The Technium

The Third Way


Howard Shultz, the founder of Starbucks, had a revelation that began his empire. He realized that people spent time in three different classes of spaces. They cocooned in private spaces, like their homes, and offices. And they spent time in public places like plazas, streets, museums. But all the civilized cities of the world were also filled with third places that people loved. Not quite private, not quite public, these third places were intimate but open to anyone.  Like settling down at a table at a cafe. It felt like your space, but you were not the landlord. They were public, open spaces that you could “own” for a while. They were also uncommon in America. So he decided to make his coffee shops third places where people could walk in from the street and spend all day there if they wanted to in an intimate mode. His empire was built on a third way.

There are lots of third ways that can be alternatives to problems we have. Are Uber drivers employees or contractors? Well, Uber drivers are not quite self employed, and they are not quite employees either. They are a third thing. We shouldn’t try to use the laws and norms for employees or self-proprietors with them. We need a new third category of work — something between “employee” and “not an employee”—that encompasses digital gig laborers.  AirBnB is neither a hotel, nor a private resident.
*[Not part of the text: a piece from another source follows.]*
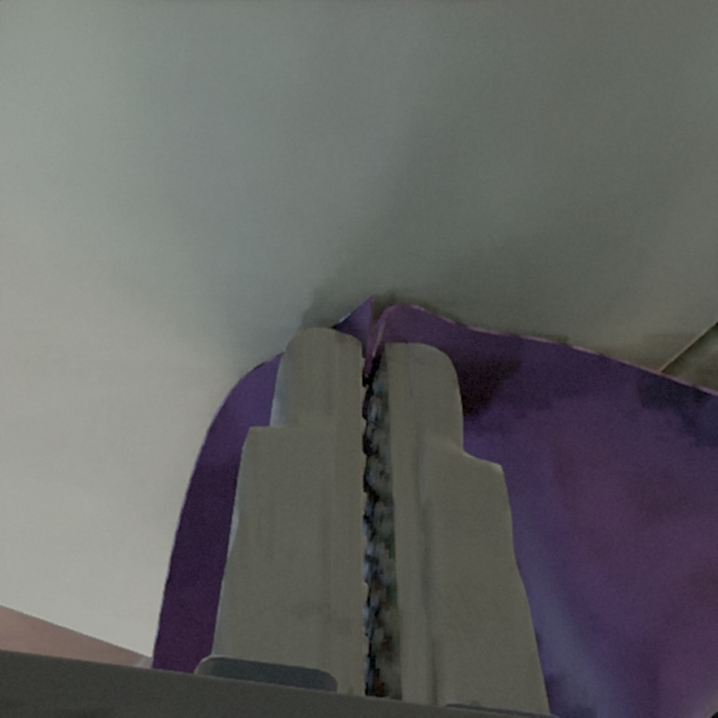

It is a third thing, and we need to create a new category to deal with it.

Huge monopolistic companies running platforms like Facebook and Amazon are not mere corporations, nor are they governments, even though they have many of the attributes of both government and corporations. They are a new third thing: platforms. We should not expect to regulate platforms like companies, nor expect them to behave like governments. We need a third category of rights and responsibilities for them.

AI is not quite a dumb mechanical process that only does what we ask it to, and it is obviously not human either.  We should not expect to relate to AI and robots as machines, nor as a human. Their behavior and creation can’t be governed with our existing categories, nor with existing laws.  AI/Robots are a third thing.  They need to be treated in a third way.

This is the era of the third way. With the advent of genetic engineering, and ever more AI, and crypto and blockchain for organizations, we will be producing third things all the time. New ideas, products and services that are neither this or that, but something new that needs the third way. The most difficult part of this onboarding is opening our minds to the possibilities of a third way.